So this week I was going through shelves, pulling out books and dividing up keepers from those that aren't keepers and need to find new homes and new readers. And I am discovering books that I have always meant to read but never have.
Not exactly the Artic - A prairie winter. |
But it gets even more so when I mention to my mother that I'm finally reading the book she passed on to me to read with the assurance I could keep it. She then tells me that the book has an unusual connection. The book arrived in my mother's hands because a friend of my grandmother's was related to the author. Now only an author could be excited by the unique route a book may take to get into the hands of a reader. Even years after publication - it's still fascinating stuff, really.
But back to the path of how this particular book made it's journey through the hands of one of the most unique individuals I have ever met to finally find its way to my bookshelf. It originally belonged to a market gardener in the Qu'Appelle Valley. He was a Scottish immigrant, a widower who had befriended my grandmother and visited her often. I remembered that I loved his laid back easy style but I also remember my grandmother bemoaning the fact that he was really not the man of her dreams. In fact sometimes I think she preferred not to have him sitting on her couch for fear he might get it dirty.

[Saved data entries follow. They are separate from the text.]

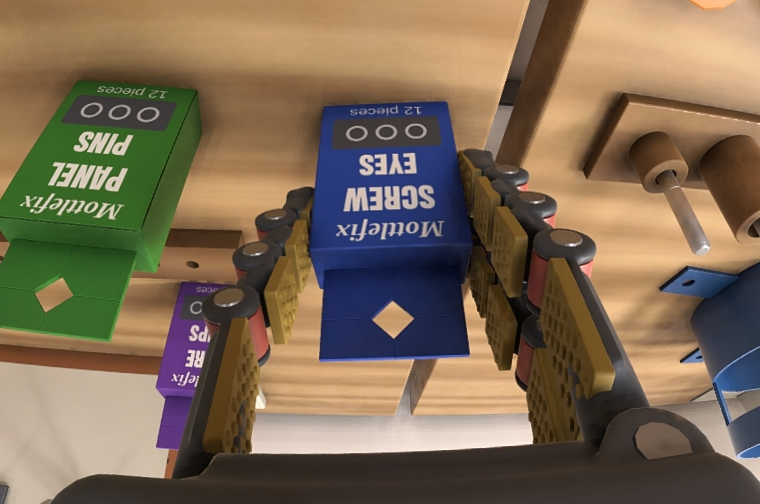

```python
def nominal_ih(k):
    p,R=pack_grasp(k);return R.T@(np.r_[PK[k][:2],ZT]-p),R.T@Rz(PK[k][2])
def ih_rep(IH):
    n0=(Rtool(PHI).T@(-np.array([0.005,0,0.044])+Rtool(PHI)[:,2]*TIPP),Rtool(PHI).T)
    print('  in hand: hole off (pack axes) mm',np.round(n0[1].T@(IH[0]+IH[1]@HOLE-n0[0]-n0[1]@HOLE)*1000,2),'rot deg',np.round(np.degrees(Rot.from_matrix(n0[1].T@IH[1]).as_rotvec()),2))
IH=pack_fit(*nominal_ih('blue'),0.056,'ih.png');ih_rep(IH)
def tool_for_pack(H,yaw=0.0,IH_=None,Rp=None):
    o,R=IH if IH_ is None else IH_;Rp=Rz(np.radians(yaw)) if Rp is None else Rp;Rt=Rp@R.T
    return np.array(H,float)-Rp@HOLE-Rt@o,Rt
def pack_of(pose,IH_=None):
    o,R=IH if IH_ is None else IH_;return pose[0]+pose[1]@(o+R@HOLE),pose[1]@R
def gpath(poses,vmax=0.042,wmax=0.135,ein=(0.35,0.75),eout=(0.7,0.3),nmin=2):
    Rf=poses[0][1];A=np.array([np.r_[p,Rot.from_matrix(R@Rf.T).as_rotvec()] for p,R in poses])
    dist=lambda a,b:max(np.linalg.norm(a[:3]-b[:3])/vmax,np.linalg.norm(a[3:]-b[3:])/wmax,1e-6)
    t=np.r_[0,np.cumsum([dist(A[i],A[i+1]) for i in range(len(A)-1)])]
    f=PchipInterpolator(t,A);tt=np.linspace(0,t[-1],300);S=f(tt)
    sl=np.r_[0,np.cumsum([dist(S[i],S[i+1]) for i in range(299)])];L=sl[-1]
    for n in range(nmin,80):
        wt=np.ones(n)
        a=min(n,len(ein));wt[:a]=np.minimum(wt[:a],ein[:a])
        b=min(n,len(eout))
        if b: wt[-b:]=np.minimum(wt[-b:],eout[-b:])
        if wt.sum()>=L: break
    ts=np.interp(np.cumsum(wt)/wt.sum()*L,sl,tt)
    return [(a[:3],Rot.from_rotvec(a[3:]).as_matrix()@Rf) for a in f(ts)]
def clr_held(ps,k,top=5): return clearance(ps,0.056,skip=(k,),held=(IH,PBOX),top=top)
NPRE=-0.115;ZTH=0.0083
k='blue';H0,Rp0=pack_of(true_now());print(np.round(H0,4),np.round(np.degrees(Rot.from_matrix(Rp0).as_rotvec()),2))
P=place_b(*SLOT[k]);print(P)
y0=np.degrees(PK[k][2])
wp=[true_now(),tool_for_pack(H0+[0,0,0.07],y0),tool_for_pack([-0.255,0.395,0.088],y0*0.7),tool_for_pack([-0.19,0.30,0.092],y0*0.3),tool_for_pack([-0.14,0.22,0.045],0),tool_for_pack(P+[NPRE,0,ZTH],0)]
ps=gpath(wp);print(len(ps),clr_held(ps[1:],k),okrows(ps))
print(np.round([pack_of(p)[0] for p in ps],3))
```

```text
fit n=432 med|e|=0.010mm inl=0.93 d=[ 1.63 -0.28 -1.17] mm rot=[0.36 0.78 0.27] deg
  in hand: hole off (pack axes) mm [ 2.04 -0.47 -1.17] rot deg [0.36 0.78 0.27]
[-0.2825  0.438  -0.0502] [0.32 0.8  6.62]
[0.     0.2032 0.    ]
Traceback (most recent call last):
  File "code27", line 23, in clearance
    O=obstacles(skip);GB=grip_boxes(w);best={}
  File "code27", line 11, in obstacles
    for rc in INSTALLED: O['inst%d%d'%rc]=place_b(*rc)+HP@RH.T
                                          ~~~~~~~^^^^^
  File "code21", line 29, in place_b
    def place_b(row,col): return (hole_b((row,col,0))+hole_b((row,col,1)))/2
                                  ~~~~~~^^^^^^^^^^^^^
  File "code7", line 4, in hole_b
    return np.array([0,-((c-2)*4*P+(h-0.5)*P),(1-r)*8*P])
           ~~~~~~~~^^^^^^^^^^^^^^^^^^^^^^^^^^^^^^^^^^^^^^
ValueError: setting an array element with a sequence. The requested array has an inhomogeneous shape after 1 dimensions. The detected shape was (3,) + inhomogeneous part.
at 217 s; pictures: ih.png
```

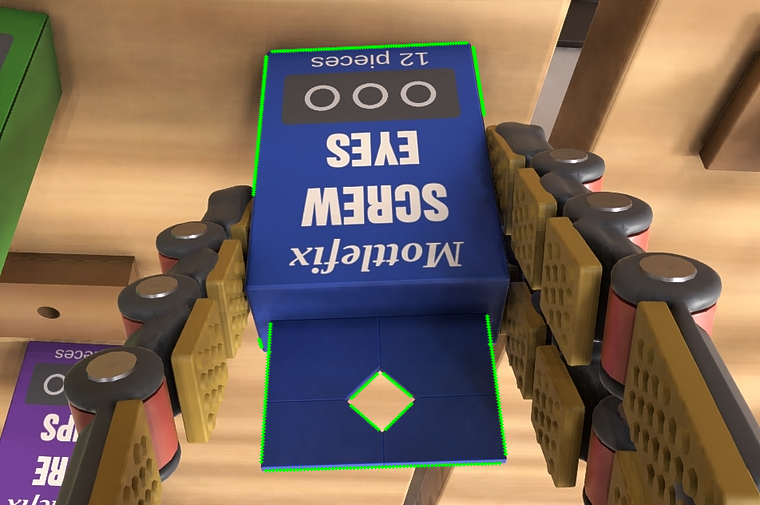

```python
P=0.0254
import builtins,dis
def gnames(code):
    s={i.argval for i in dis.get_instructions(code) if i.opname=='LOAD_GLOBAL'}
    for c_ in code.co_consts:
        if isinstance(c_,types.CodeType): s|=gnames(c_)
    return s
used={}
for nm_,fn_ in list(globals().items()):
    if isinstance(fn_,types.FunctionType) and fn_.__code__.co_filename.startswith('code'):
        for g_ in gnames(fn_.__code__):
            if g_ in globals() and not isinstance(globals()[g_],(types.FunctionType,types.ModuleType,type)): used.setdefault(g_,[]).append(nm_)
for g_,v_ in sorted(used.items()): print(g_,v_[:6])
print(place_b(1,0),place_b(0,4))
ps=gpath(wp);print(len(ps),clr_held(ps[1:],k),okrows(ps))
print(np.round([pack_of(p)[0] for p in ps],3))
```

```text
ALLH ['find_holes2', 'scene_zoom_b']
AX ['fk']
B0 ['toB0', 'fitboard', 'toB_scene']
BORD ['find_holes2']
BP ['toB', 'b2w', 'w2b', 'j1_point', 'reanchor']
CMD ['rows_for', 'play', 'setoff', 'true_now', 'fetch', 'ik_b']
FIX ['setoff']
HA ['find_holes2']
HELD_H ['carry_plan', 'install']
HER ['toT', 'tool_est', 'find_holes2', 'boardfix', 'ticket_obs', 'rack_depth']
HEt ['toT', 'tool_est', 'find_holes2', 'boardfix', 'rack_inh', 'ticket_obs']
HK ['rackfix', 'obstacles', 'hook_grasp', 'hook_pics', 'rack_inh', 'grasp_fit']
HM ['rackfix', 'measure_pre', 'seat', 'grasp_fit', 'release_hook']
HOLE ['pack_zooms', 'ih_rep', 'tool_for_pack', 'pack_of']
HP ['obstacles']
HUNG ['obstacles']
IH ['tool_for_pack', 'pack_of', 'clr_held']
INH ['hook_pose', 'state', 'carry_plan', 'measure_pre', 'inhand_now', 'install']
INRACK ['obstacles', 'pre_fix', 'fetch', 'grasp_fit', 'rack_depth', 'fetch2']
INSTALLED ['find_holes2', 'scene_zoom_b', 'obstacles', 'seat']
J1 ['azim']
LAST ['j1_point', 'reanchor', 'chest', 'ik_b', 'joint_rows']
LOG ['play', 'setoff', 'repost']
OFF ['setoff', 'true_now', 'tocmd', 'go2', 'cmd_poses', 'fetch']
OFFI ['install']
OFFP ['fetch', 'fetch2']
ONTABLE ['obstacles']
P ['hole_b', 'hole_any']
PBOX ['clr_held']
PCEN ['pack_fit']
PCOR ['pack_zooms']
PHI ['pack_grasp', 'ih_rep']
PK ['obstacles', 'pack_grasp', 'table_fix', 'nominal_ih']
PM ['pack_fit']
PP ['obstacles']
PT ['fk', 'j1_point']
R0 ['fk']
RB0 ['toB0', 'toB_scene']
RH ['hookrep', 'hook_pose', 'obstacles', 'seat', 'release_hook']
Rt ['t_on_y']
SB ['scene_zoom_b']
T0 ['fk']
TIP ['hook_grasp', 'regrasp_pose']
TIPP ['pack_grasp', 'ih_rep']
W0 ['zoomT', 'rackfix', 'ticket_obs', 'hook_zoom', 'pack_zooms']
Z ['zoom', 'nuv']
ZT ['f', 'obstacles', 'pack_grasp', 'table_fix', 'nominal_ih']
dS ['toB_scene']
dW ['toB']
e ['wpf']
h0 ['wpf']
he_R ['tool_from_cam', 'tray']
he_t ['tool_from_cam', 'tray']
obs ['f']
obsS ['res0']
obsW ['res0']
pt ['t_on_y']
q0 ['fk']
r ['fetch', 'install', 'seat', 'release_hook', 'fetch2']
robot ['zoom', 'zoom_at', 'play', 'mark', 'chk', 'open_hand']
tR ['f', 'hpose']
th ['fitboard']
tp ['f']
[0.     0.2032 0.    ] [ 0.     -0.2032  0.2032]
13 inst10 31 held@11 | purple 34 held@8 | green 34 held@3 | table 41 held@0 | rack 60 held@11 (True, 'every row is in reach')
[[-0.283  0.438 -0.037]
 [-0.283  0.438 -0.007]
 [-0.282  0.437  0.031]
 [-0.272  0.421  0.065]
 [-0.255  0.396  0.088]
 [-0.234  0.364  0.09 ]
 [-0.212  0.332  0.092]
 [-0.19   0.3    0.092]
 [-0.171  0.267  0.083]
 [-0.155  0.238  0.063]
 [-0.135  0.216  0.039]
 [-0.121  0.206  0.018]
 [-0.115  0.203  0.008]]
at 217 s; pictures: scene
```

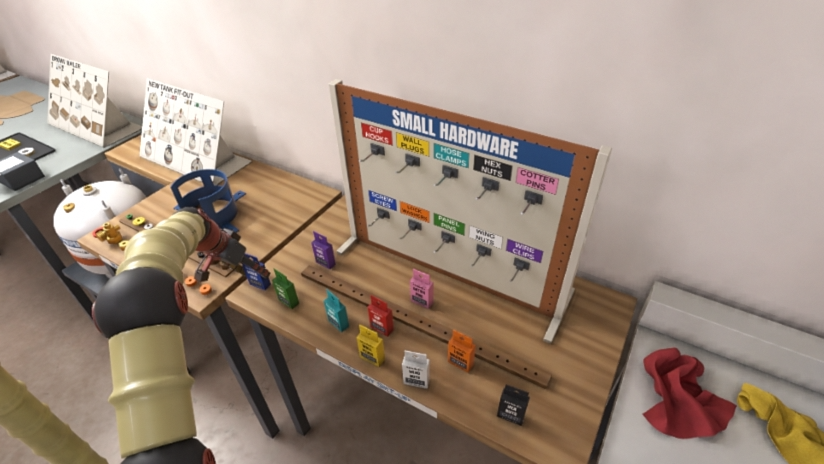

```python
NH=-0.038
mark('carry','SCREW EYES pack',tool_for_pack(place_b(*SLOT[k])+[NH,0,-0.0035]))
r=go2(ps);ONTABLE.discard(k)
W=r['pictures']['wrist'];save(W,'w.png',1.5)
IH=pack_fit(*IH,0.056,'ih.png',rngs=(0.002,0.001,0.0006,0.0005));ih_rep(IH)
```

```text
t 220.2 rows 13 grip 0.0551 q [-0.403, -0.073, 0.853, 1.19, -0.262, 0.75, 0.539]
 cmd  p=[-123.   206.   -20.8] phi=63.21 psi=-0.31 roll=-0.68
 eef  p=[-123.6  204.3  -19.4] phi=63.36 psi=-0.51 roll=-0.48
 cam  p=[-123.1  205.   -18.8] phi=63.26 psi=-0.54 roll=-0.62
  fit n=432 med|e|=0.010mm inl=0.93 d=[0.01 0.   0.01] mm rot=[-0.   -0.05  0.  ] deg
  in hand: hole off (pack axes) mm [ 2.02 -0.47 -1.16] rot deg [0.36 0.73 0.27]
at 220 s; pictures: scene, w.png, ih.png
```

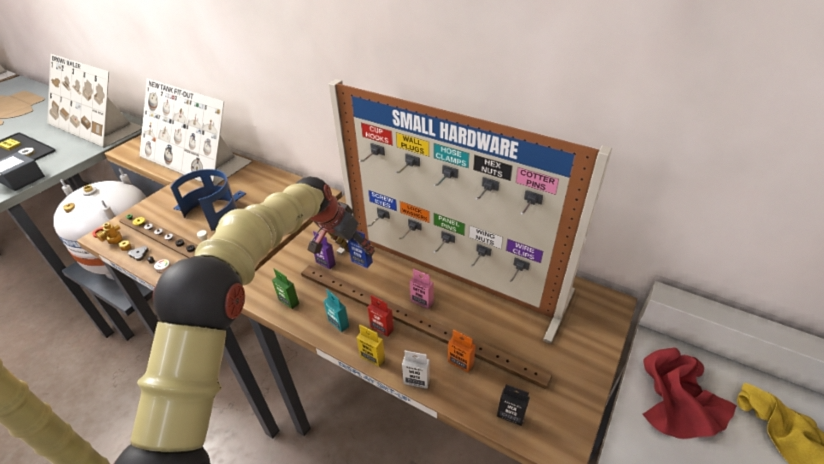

But what can you expect from a literally "down to earth" long-ago widowed market gardener who has been living alone on a prime piece of land in cottage country without a single modern amenity including water. Water - well, he pumped the water from the lake. What he used for washing, you know as a child I never thought about it and I never asked. I know he had electricity but no television. And I remember his furniture was that old-fashioned, over-stuffed, stiff cushioned variety with intricately carved but well worn wooden arms - from generations ago. But all that is a sidebar to the stories he would tell. And he topped it all off with his stories of "coming over" as he called immigration. I remember he ran that market garden until well into his nineties.
With that one book, I expected a journey into the past, and another culture - never did I expect to touch the edges of my childhood. Any unexpected moments in your day?